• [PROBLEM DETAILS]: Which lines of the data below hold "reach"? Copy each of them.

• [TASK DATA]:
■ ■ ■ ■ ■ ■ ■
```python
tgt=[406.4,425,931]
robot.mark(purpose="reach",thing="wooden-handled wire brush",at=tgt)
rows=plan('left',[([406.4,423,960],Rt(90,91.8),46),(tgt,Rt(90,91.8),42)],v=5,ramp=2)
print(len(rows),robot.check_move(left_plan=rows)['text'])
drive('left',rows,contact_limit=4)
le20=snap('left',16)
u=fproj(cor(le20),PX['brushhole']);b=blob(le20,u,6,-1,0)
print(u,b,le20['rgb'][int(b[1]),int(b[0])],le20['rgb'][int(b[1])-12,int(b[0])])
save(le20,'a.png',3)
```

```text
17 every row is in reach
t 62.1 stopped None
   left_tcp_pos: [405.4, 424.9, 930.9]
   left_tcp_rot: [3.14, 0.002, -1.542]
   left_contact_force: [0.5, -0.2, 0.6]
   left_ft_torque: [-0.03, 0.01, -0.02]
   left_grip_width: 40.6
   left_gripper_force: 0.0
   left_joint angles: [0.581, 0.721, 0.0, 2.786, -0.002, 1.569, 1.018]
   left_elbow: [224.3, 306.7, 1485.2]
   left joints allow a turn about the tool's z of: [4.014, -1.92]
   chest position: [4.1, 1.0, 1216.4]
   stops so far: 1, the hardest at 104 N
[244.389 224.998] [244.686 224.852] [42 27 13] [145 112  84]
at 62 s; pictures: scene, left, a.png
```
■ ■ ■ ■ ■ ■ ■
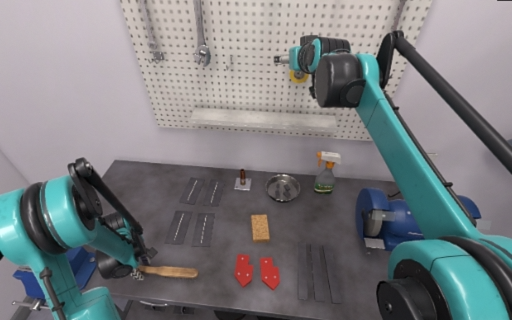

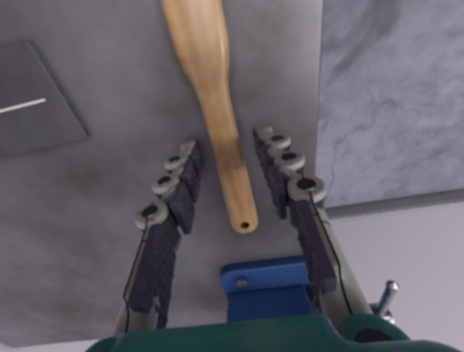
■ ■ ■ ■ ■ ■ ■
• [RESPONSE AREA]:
robot.mark(purpose="reach",thing="wooden-handled wire brush",at=tgt)
17 every row is in reach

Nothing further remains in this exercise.